The blow-drying technique was the real revelation. Jiwon blow-dried my hair in sections, always directing the airflow downward along the hair shaft — never upward or sideways. She used a boar bristle round brush, pulling each section taut while drying. “The cuticle is like fish scales,” she said. “You want them all lying flat in the same direction. That is what creates the glass effect.” She finished with a blast of cold air on each section to seal the cuticle closed.

Finally, she applied a thin layer of camellia oil — about three drops rubbed between her palms and pressed (not rubbed) into my hair. The result was genuinely stunning. My hair looked like it had been photoshopped. I could literally see the reflection of the salon lights in my hair as I turned my head. I walked out of there feeling like a K-drama lead character.

At-Home Glass Hair Routine: My Weekly Protocol

After a month of experimentation, here is the routine I have settled on for maintaining glass hair at home. It takes about 45 minutes once a week, plus daily maintenance that adds maybe three minutes to your morning routine.

Weekly Deep Treatment (Sunday night)

Shampoo with Dr. Groot Scalp Revitalizing Shampoo. Apply TREECELL Collagen Protein Treatment generously from mid-lengths to ends. Wrap in a warm damp towel for 15 minutes. Rinse with lukewarm water. Towel-dry gently — patting, never rubbing. Apply one pump of Base-K Silk Protein Essence. Blow-dry in sections with airflow directed downward. Finish each section with cool air. Apply two drops of camellia oil to ends.

Daily Maintenance

Skip shampooing most days — I wash every two to three days. In the morning, mist hair lightly with a thermal protectant spray (I use Mise en Scene Perfect Serum Mist, about 12,000 KRW) and run a wide-tooth comb through gently. If you need to re-style, use a flat iron on low heat (150 degrees Celsius max) on any sections that have lost their smoothness. Finish with one drop of camellia oil on the ends.

Why Glass Hair Works So Well in Korea

There is a reason this trend exploded in Korea specifically. East Asian hair tends to be naturally straight and coarse with a round cross-section — characteristics that are actually ideal for the glass hair look.

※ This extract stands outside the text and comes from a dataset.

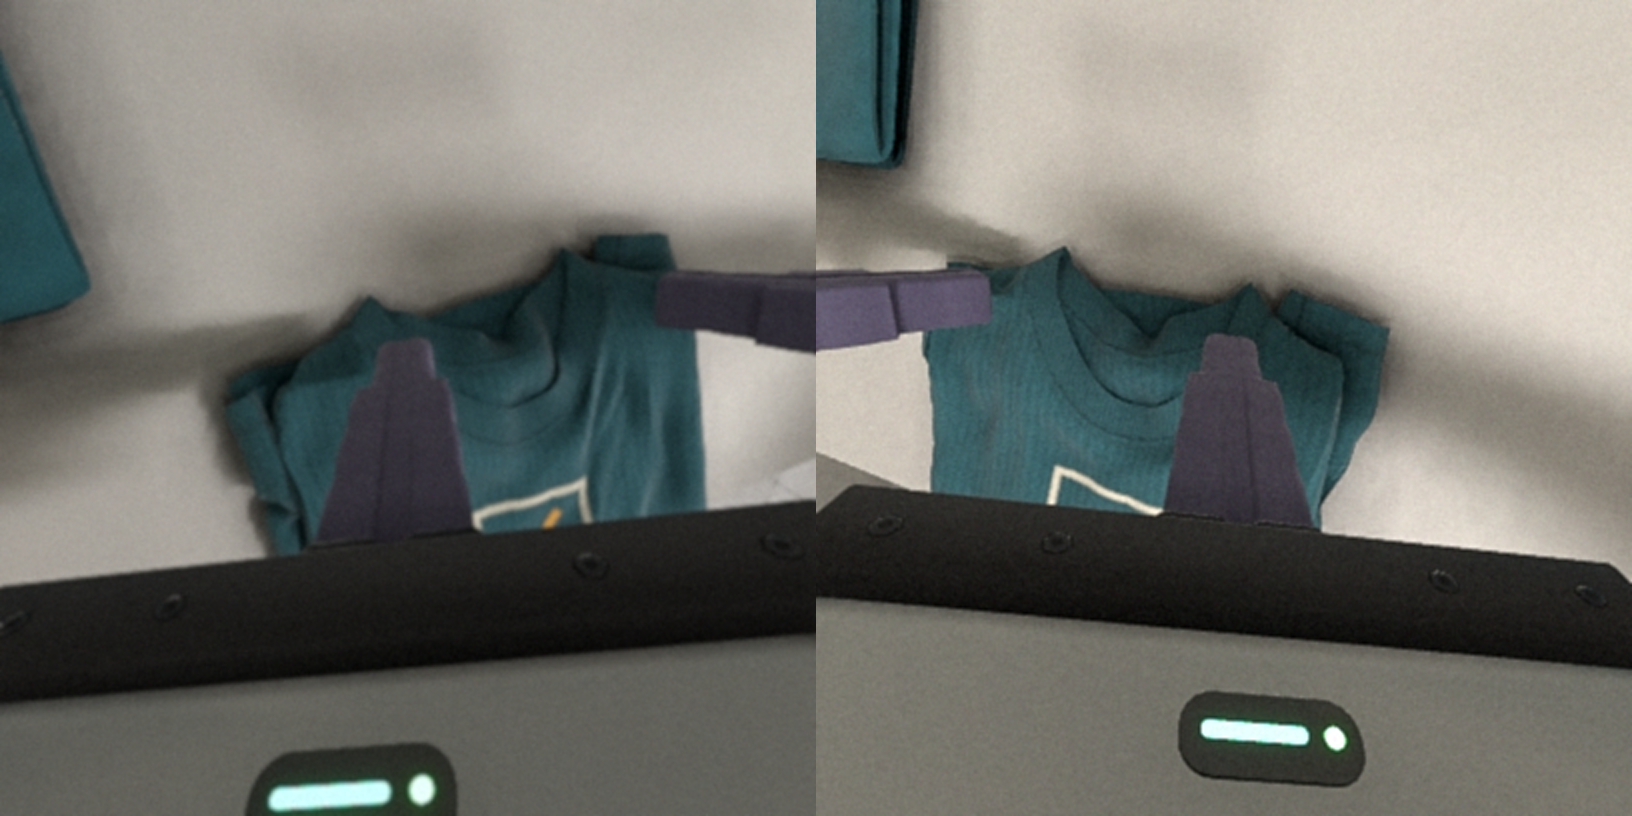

The natural straightness means less heat styling is needed to achieve the smooth surface, and the thickness of individual strands means they hold the treatment products well and reflect light beautifully.

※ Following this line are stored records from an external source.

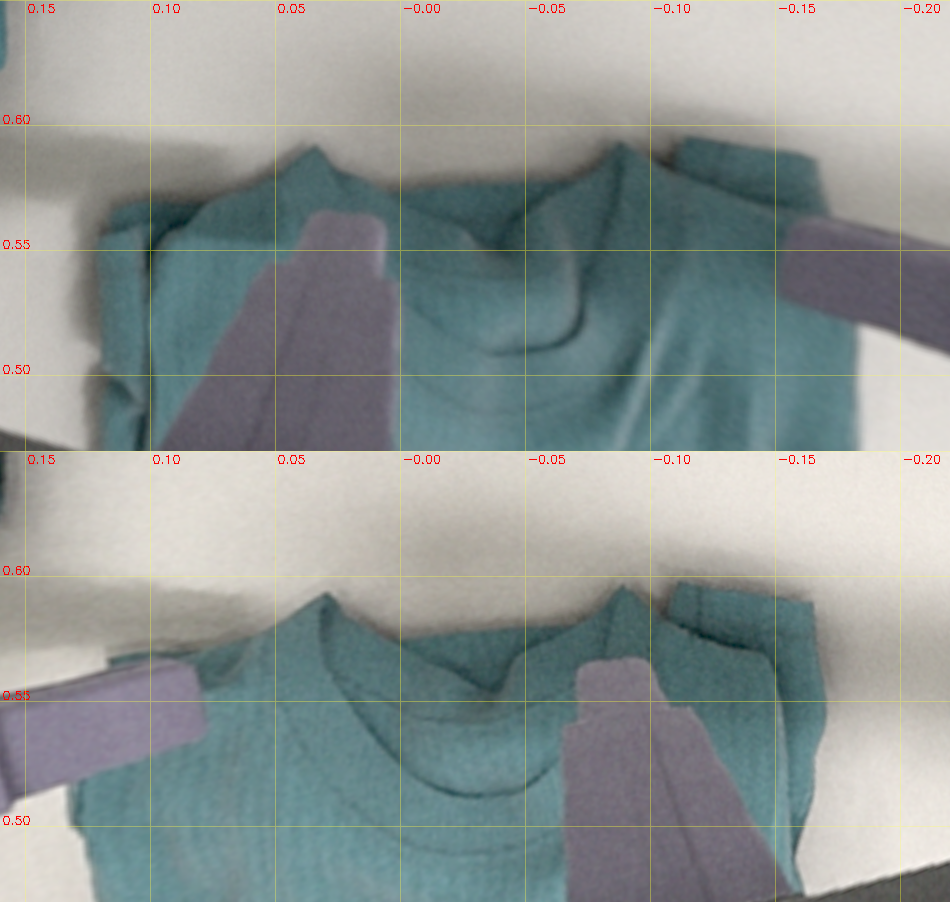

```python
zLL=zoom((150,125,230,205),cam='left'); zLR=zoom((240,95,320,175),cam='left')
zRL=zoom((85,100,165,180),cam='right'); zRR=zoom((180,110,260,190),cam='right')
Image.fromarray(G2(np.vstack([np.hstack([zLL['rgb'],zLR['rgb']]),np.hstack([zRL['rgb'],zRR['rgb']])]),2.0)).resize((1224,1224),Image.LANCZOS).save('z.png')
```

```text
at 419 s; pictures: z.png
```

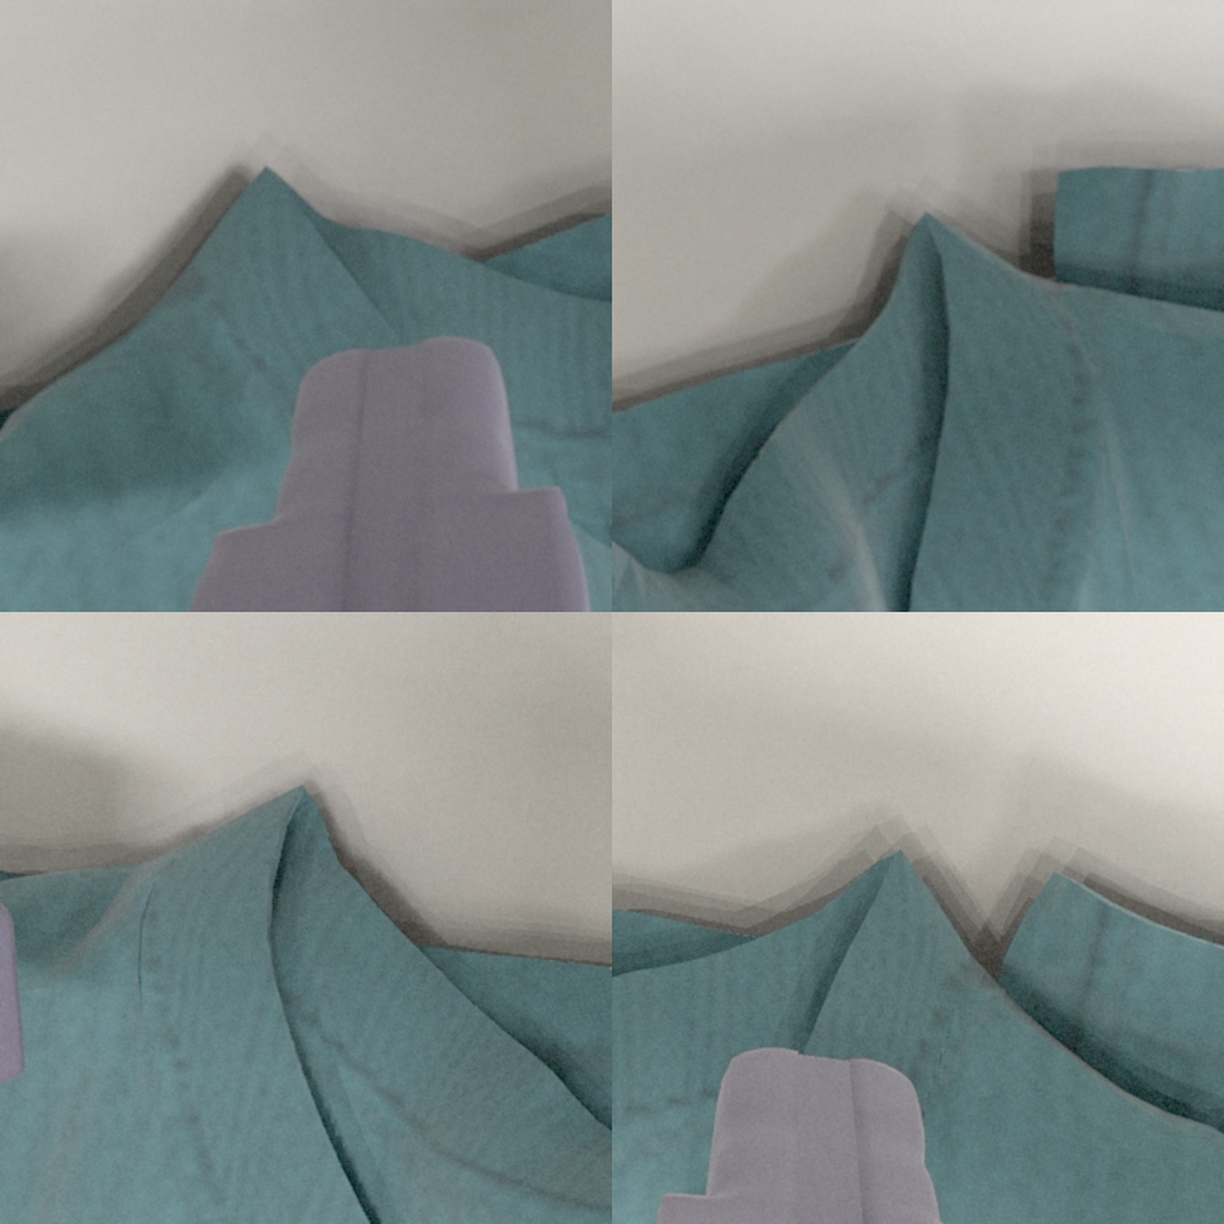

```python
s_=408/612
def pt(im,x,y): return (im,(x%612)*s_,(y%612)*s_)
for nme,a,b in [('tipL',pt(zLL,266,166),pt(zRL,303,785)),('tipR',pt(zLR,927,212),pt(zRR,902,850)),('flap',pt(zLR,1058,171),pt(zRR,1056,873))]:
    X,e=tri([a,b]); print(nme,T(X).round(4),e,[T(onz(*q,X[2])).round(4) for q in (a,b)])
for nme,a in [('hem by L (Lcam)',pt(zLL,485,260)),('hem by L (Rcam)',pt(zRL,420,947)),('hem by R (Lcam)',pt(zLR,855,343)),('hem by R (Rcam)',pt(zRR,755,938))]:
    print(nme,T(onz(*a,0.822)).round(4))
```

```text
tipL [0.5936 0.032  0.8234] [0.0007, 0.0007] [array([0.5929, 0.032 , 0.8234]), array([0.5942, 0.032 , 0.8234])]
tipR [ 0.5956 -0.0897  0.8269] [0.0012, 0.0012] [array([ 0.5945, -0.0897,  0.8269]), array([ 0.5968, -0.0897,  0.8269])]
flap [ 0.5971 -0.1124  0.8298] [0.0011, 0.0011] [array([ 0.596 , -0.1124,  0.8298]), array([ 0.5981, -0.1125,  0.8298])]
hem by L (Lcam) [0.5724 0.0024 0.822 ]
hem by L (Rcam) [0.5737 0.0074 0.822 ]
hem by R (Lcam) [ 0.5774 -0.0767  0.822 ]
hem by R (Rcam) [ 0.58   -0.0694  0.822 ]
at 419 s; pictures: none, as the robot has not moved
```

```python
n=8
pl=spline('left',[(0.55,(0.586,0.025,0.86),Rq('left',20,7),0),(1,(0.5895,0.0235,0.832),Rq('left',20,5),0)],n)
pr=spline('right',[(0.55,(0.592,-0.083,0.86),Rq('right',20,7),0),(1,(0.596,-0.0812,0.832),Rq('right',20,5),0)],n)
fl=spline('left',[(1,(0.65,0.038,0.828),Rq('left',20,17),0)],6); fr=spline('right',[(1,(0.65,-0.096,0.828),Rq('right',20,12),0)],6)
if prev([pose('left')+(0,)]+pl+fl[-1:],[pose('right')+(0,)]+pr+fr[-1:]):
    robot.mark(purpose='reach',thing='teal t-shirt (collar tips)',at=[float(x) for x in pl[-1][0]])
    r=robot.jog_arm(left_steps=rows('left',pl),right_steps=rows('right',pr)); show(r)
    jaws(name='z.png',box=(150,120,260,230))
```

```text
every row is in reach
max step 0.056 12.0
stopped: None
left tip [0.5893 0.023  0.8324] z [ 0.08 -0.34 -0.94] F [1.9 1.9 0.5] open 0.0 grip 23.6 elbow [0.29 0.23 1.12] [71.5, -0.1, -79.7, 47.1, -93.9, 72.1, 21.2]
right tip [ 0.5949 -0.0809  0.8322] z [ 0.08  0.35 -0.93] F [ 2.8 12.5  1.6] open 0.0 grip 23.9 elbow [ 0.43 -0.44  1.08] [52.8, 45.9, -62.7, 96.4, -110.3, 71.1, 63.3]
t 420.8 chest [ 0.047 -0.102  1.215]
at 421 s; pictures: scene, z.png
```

That said, glass hair is absolutely achievable on other hair types — it just requires more product and technique. Jiwon told me she has done glass hair on clients with naturally wavy and curly hair, though she noted that the look requires a professional keratin straightening treatment as a base for very curly textures. For wavy hair, a good flat iron session combined with the product protocol above will get you most of the way there.

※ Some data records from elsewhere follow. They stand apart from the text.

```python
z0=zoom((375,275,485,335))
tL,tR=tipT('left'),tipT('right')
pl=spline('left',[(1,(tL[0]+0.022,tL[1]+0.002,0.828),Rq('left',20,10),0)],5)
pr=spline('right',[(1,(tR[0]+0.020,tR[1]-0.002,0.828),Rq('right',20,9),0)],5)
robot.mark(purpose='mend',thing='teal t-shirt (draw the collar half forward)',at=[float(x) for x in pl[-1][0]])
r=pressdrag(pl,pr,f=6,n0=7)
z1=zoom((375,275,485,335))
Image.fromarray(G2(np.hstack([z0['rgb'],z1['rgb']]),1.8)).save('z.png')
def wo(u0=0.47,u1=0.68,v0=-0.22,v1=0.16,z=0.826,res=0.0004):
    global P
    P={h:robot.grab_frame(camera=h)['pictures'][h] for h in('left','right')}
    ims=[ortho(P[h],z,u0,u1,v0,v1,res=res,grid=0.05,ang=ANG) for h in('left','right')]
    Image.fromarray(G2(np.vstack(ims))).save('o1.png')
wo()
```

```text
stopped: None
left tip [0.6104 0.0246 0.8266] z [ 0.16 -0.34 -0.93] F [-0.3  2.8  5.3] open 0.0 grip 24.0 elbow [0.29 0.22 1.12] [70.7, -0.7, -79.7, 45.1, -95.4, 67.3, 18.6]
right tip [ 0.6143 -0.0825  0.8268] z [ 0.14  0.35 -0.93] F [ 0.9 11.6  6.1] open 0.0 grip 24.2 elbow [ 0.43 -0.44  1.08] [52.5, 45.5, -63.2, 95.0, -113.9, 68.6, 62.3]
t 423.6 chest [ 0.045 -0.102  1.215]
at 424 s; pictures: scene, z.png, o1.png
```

The trend also taps into a broader Korean aesthetic philosophy that prizes surface quality and luminosity. In Korean beauty culture, the texture and reflectivity of your skin and hair communicate health and discipline. Glass hair is not about being trendy for its own sake — it signals that you take care of yourself at a fundamental level. That cultural context is why it resonates so deeply here and why it translates so well globally through platforms like TikTok.

Products Worth Trying

If I had to recommend just three products to start your glass hair journey, they would be: TREECELL Collagen Protein Treatment for weekly deep conditioning, Base-K Silk Protein Essence for daily shine enhancement, and a pure camellia oil (any Korean brand will do — Innisfree makes a great one for about 15,000 KRW) for finishing. Total investment: roughly 68,000 KRW, or about $50 USD. For hair that looks like it belongs in a shampoo commercial, that is a remarkably good deal.